# How does particle detection affect a coherent state?

1. Jan 7, 2014

### snoopies622

". . . a coherent state remains unchanged by the detection (or annihilation) of field excitation or, say, a particle."

— Wikipedia's entry on "Coherent States"

I do not understand this. Is it saying that if a system in a coherent state, like a quantum harmonic oscillator, emits a particle, like a photon, it remains in the same state? How can any system lose energy yet remain in the same state? I know that a coherent state is not a particle number (energy) eigenstate, but like any state it has an energy expection value. Shouldn't this value change when energy is emitted?

Thanks.

2. Jan 7, 2014

### Cthugha

It is not about emitting a particle, rather about subtracting a particle from what is already there. The question what unchanged means is not trivial. You can express that in terms of conditional probabilities. If I detect a photon now and the probability to detect a second photon afterwards does not change, the state remains unchanged.

This conditional probability is given by the equal time second order correlation function g^2 which is defined as:
$$g^{(2)}(0)=\frac{\langle: n^2 :\rangle}{\langle n \rangle^2},$$
where the double stops denote normal ordering.
This results in:
$$g^{(2)}(0)=\frac{\langle n (n-1) \rangle}{\langle n \rangle^2}.$$
The n-1 expresses that the detection of one photon destroys it and changes the light field.
Now you can express the instantaneous photon number n as composed of the mean photon number and the deviation from that. In that case you get:
$$g^{(2)}(0)=\frac{\langle n+\delta n (n+\delta n-1) \rangle}{\langle n \rangle^2}.$$
As the expectation value of the deviation is 0, just 3 terms survive:
$$g^{(2)}(0)=\frac{\langle n^2 +(\delta n)^2-n) \rangle}{\langle n \rangle^2},$$
or equivalently:
$$g^{(2)}(0)=1+\frac{\langle(\delta n)^2 \rangle}{\langle n \rangle^2}-\frac{1}{\langle n \rangle}.$$

Now you can imagine three cases:

a) The photon number distribution is very noisy. If that happens, the second term which gives the variance of the photon number distribution will be very large. In that case the conditional probablity to detect another photon if you already detected one will be pretty large. The photons arrive in bursts. Many at a time and then few in between, so if you detect a photon at some time, the probability that there are more around is large. This increase takes place when the second term in the g2 dominates.

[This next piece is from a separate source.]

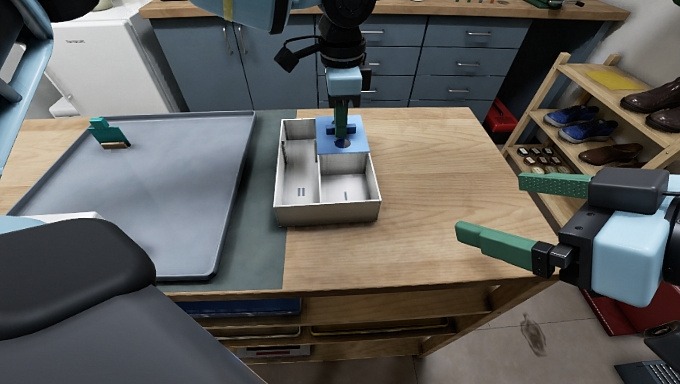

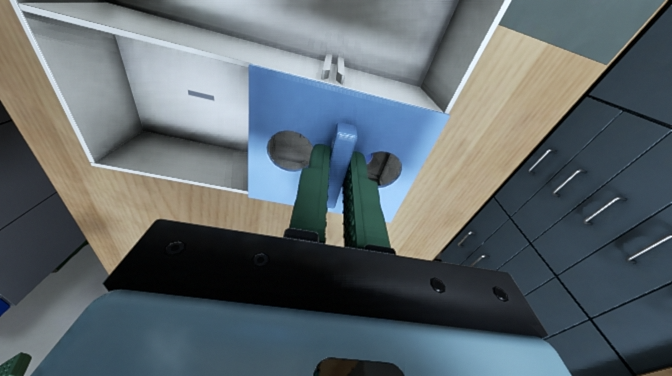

b) You have a well defined photon number state. In that case, the conditional probability to detect a second photon if you already detected one will go down. If you have a single photon state and detect a photon, the probability to detect another one will of course be zero. That decrease takes place when the third term in the g2 dominates.

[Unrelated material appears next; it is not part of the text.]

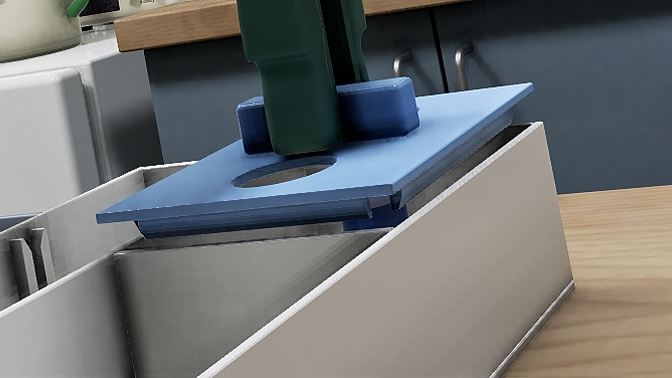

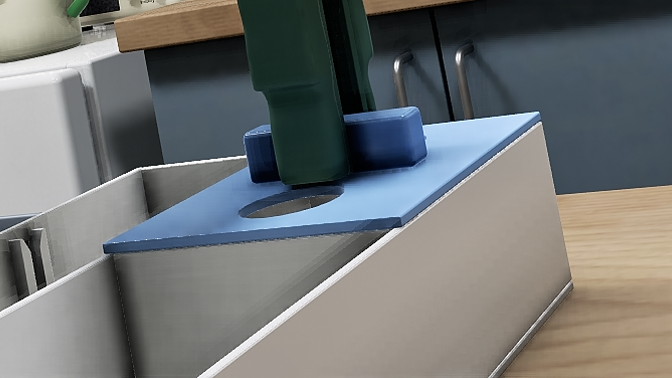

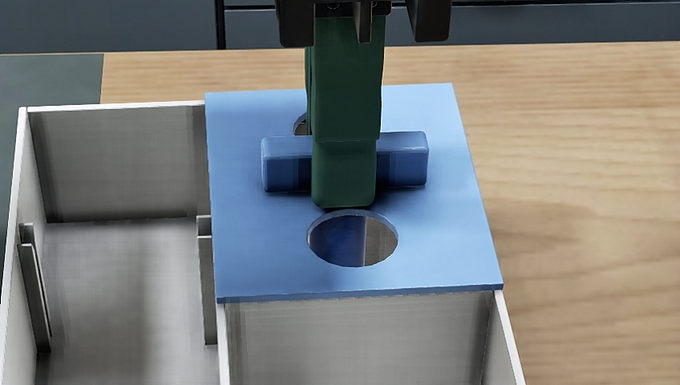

c) The second and the third term have equal magnitude. The reduction in photon number is canceled by the noise in the photon number. This is achieved if:
$$\frac{(\langle \delta n)^2 \rangle}{\langle n \rangle^2}=\frac{1}{\langle n \rangle}.$$
That happens to be the case for a Poissonian photon number distribution. The intrinsic noise cancels the photon number reduction (on average) and the probability to detect another photon if you just detected one remains unchanged.

Last edited: Jan 8, 2014
3. Jan 7, 2014

### snoopies622

Thanks Cthugha, much to think about here.

4. Jan 8, 2014

### DrDu

You should also take in mind that coherent states are eigenstates of the particle anihilation operator.